When you think of classic menswear fabrics, it doesn’t quite get any more classic than tweed. It looks just as good on a lumberjack – classic or urban – as a rugged, outdoorsy coat as it does on a bookish professor as a soft-shouldered blazer, or even on a slick urban professional as a slim well-tailored suit.
SO WHERE DOES TWEED FABRIC COME FROM? AND WHAT IS TWEED, EXACTLY?
Tweed goes back so far that it’s exact origins are little sketchy, especially when it comes to the name itself. My favorite story claims that a Scottish mill contacted a British buyer offering a fabric they described as ‘tweel’ – the Scots term for twill.
Being the pre-text message 1800s, the inquiry came by hand-written letter, and the merchant mistook ‘tweel’ for ‘tweed,’ which was at the time not a fabric, but the name of a river in Scotland. The buyer ran with the term and voila, ‘tweed’ entered the menswear lexicon for good.
FROM SCOTLAND TO THE WORLD: TWEED USAGE THROUGH HISTORY
As for the use of the fabric itself, things get a little clearer. Tweed was originally hand-woven by the peasants and farmers of Scotland and England and worn to fight the cold and damp climates, as it is characteristically warm and resistant to wind and water.
Eventually, tweed was adopted by the Edwardian elite as a sporting fabric (for the same reasons) for high class activities such as hunting, shooting, riding, and eventually early motorsports. It then became common among the aspiring middle class, who associated the fabric with the pursuits of the wealthy.
Over the years, it’s popularity has waxed and waned, but it’s never disappeared and is going as strong as ever in the age of the modern gentleman.

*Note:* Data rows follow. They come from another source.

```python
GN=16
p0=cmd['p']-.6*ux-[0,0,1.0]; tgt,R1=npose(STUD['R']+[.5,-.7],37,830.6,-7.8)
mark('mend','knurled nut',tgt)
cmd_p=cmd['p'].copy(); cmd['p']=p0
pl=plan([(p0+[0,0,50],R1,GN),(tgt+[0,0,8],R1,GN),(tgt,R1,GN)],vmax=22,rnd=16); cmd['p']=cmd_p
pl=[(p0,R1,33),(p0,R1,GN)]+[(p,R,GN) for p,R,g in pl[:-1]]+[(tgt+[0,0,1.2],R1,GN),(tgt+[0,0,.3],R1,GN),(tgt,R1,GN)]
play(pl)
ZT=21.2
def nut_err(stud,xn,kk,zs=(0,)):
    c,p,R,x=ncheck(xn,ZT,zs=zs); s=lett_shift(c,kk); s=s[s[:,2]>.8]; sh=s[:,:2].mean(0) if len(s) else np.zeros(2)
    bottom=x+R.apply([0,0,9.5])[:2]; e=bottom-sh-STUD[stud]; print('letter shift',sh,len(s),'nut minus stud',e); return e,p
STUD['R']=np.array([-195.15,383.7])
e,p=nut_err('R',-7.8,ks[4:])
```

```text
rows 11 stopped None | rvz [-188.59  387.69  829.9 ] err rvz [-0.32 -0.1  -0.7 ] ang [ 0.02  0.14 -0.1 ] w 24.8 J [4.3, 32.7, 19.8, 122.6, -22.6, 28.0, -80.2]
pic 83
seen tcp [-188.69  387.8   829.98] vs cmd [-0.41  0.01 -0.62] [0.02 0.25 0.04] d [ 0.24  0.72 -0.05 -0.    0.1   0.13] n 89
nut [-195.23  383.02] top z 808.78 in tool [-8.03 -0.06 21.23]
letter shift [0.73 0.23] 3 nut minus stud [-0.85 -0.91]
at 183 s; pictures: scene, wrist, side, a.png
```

Unlike most menswear fabrics, tweed isn’t actually defined by a specific weave – in fact, it comes in many weaves, most commonly plain, twill, or herringbone. Instead, it’s defined by its rough woolen texture and its traditionally earthy color palette that comes from mixing yarns of brown, blue, grey and natural coloring.
Today, many companies mass-mill the fabric, but the best tweeds are still hand-woven. While it was once used primarily for jackets and coats, it has become especially known as a popular suiting fabric, but is now woven into gloves, ties, hats, boots, briefcases, trousers and more.
That said, in the eyes of this writer, you can’t get better than a rugged tweed sportcoat cut in classic British style, with casual, country-side details like leather buttons or suede elbow patches, and – if you’re lucky – stamped with the Harris Tweed seal of approval.